首頁 徐誌摩自傳

編輯後言(一)

《新月》月刊的第一卷已經出齊,本期是二卷的第一期。因為連著過新舊新年種種的不方便,本刊已然愆期了一個月,這一時要趕補過來怕不得容易,此後能不再愆已是好的了。

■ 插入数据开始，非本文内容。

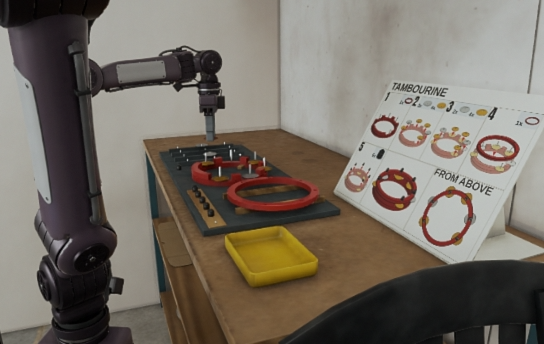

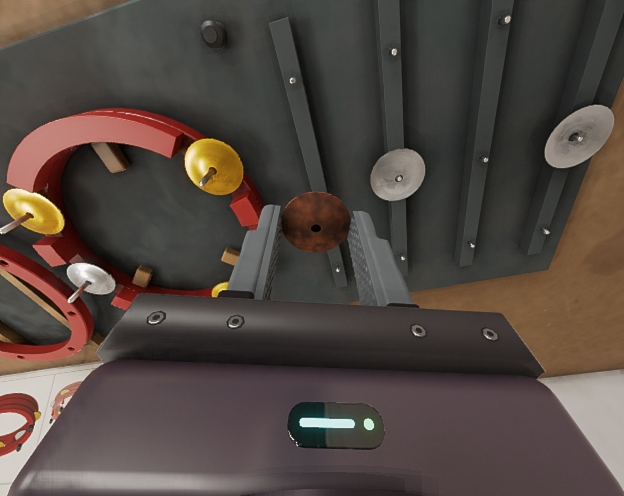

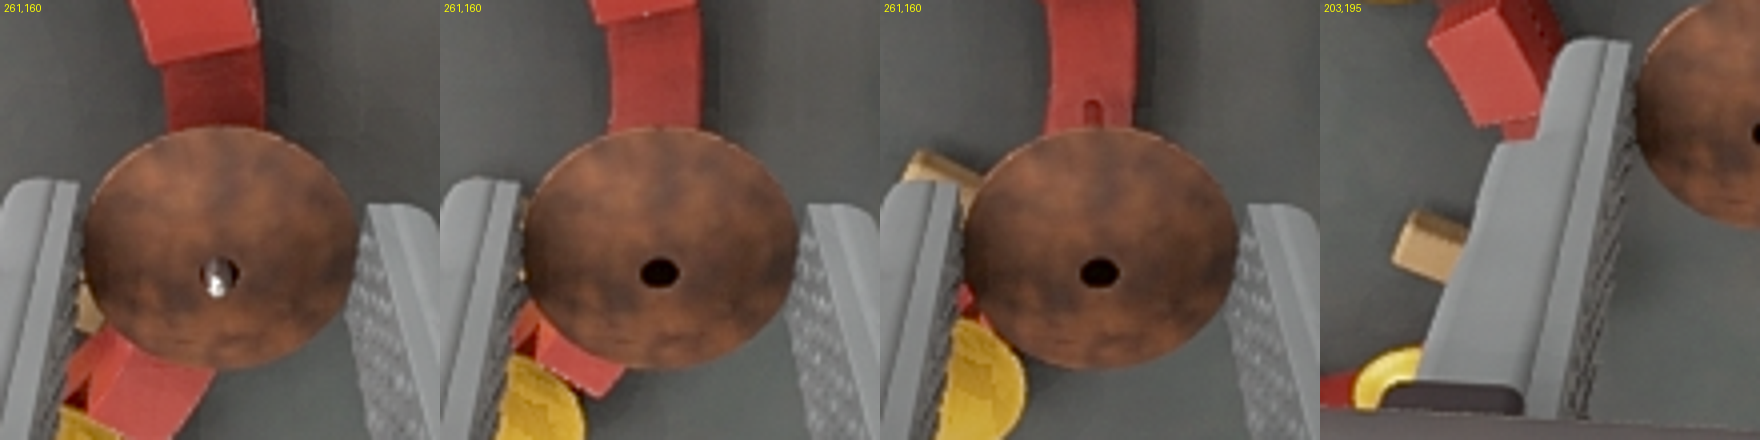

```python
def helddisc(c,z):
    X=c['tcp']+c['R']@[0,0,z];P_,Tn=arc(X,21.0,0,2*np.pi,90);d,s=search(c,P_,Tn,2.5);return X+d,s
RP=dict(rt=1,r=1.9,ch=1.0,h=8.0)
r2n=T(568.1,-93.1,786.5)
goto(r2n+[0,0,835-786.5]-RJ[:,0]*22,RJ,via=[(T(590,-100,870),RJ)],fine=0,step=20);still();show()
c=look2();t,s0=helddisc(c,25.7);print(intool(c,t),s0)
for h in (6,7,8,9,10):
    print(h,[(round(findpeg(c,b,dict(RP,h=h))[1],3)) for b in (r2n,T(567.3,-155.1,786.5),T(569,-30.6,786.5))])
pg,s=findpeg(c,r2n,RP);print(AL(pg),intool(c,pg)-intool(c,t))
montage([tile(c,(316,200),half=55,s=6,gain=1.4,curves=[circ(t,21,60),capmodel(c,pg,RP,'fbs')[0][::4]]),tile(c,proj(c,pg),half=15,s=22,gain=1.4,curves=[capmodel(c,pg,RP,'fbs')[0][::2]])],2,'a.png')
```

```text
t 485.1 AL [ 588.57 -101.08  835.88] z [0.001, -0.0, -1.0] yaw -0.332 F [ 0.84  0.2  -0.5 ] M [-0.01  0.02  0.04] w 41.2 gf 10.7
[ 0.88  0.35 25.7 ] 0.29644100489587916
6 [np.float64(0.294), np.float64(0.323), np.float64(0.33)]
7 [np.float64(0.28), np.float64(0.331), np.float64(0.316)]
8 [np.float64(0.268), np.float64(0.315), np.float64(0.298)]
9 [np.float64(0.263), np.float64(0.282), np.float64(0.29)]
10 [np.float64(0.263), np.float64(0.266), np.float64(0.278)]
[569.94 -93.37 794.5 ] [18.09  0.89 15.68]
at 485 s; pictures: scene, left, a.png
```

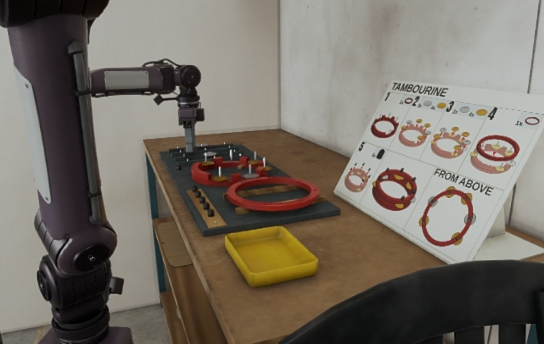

這年頭難得有滿意的事。這一年來新月有否在讀者們的心裏留下一些痕跡?這話單一提起我們負責編輯的人便覺得惶愧。如同別的刊物一樣,在開始時本刊同人也曾有過一點小小的誌願,但提到誌願我們覺得難受。不說也罷,反正是病象,原委是疏說不清的。**性的興奮,我們現在明白,是沒有用的;這是虛弱不是強健的表見。我們再不敢說誇口一類的話:因為即使朋友們姑息,我們自己先就不能滿意於我們已往的工作。我們本想為這時代,為這時代的青年,貢獻一個努力的目標:建設一個健康與尊嚴的人生,但我們微薄的呼聲如何能在這鬧市裏希冀散布到遙遠?我們是不會使用傳聲喇叭的,也不會相機占得一個便利於呐喊的地位,更沒有適宜於呐喊的天賦佳嗓:這裏隻是站立在時代的低窪裏的幾個多少不合時宜的書生,他們的聲音,即使偶爾聽得到,正如他們的思想,絕不是驚人的一道,無非是幾句平正的話表示一個平正的觀點,再沒有別的。因此為便於發表我們偶爾想說的“平”話,我們幾個朋友決定在這月刊外(這是專載長篇創作與論著的)提另出一周刊或旬刊,取名“平論”(由平論社刊行),不久即可與讀者們相見。我們希望藉此可以多結識幾個同情的讀者,藉此我們也希冀惕厲我們幾於性成的懶散。在本刊與未來的周刊或旬刊上,我們一致歡迎外稿,得到純憑精神相感召的朋友是一個莫大的愉快。

本期皮西先生的譯文是不易得到的,我們希望能繼續得到他的幫助。趣劇的妙處幾乎完全在對話上;《藝術家》原文的對話,按譯者來信說,有如“海上的冰山,十之九是隱藏在底裏的”。《觀音花》那篇小說是一位不知名的青年朋友的來稿。下期有雪林女士的陸放翁研究,梁實秋與胡適之先生等的論文。誌摩譯的杜威的遊俄印象第二篇等。